To be frank, I suspect what has changed is the fact that the toddler is now of an age that Christmas is something she finds exciting. All our neighbours have lights, decorations, and Christmas trees up. They're also making a deal of it on CBeebies. It's so sweet seeing her so excited about our tree going up in the lounge, her little eyes lighting up when she helped decorate the thing. And of course, now she understands what I mean when I say she'll get some presents. And the toddler loves presents. She told me so on her birthday. Bless her. And so she eagerly awaits Christmas Day, while I look forward to a day of eating my Dad's cooking while watching the toddler rip into her presents. Of course we'll be off to my parents for Christmas dinner. It'd be miserable if it was just the two of us.
But of course, I cannot forget The Family. She has to see them as well. It's only fair of course. That's assuming they can be bothered to turn up. Though they managed for her birthday this year, so maybe it'll be different Christmas too. For her sake I hope so. Unless the sullen cousin tries to spoil it again. Hmm. I anticipate much fun there.

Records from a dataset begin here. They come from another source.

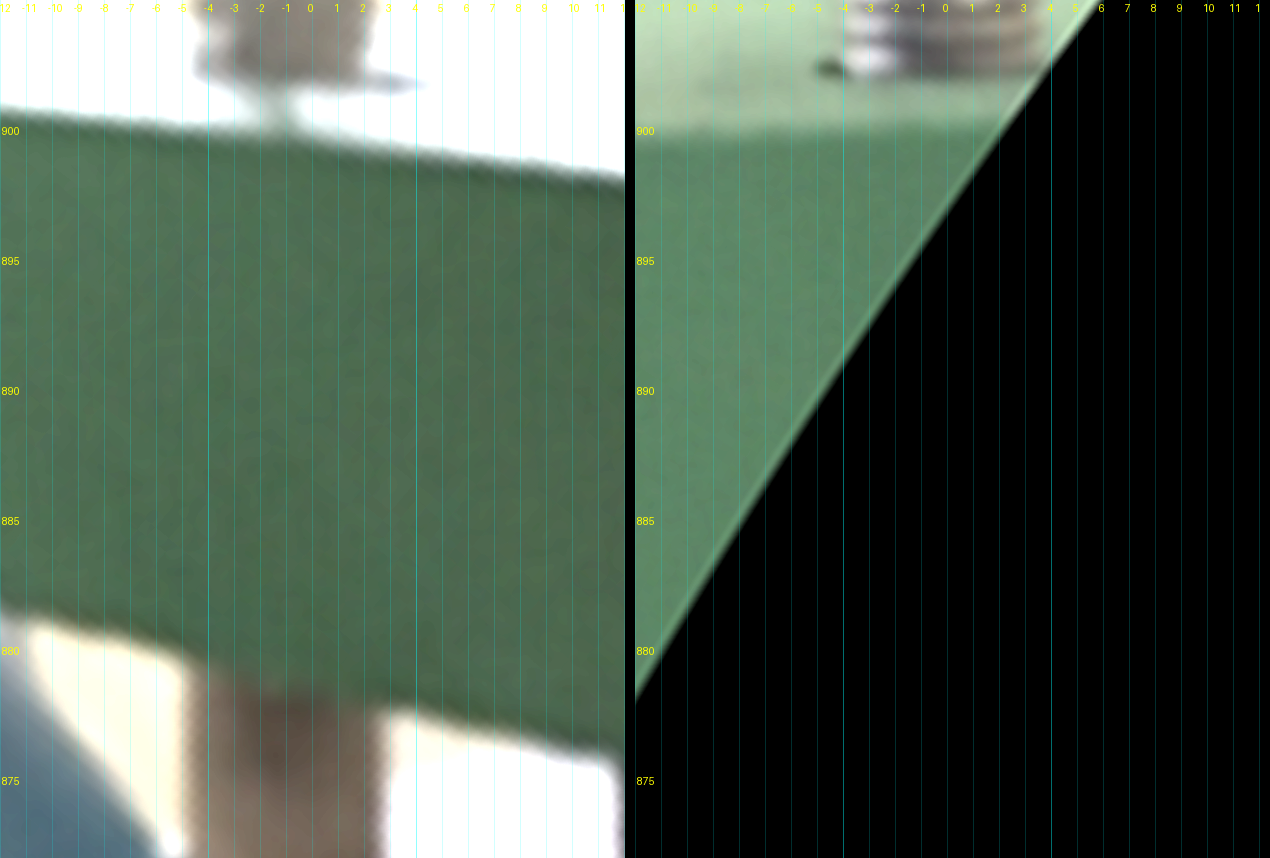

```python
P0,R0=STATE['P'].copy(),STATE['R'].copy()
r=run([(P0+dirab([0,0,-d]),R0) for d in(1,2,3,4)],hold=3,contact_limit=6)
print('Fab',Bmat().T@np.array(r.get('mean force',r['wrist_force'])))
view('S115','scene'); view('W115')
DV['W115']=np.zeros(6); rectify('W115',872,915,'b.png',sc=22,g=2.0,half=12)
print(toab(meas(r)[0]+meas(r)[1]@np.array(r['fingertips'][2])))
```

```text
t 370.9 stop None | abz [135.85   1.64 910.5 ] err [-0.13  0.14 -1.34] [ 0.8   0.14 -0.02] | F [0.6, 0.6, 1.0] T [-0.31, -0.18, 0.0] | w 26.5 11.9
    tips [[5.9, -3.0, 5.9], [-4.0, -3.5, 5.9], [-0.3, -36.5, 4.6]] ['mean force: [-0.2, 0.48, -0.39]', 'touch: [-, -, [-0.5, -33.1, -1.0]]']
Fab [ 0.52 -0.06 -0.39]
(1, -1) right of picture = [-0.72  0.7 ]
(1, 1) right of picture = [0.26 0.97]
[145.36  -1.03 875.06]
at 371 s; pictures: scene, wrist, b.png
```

But aside from my renewed sense of Christmas spirit, I have been feeling positive this past week for other reasons. Without meaning to enjoy the misery of others, I couldn't help but smile when told that someone had slashed the tyres on Psycho's car. It seems I'm not the only person who can't stand the bloke. Haha. Good on 'em I say. Now he has to fork out for new tyres. As well as all the parking fines, because he won't put his parking permit in his car. He lives in a disk zone you see. But it's all part of his battle with the council or something. Hmm. Not that he pays the parking fines, hence the bailiffs. Not forgetting the outstanding council tax as well. Idiot.
So, aside from my nice family Christmas, and the toddler's other one, I am also looking forward to hooking up with friends back in the city. I must confess that I'm almost looking forward to seeing the city again as much as my friends. I always was more of a city girl though. I like the anonimity, and the shops. We've barely anything decent here, and what shops we do have are tiny. Most of what we have here are cheap, tacky shops. Grimness. But I shall be glad to see all my friends again, while escaping the toddler. As much as I love her, I do need to escape every now and again, so that I can just be myself. I know a couple of mothers who are all about the kids. I'd never want to lose who I am. And so to the city I'll go, to eat out and have a few drinks with friends. Before catching a train back to this dump. And what fun I shall have, while the toddler torments her grandparents.
And so, for once I actually look forward to Christmas. It's been a good year so far. Mostly anyway. And so I wonder what the next shall bring. Hopefully the ex shall meet someone else, and get off my back as a result. Maybe Psycho will get struck by lightning. Maybe The Family shall learn to put others first. Or maybe it'll just be more of the same. But either way, it can't be that bad. I hope.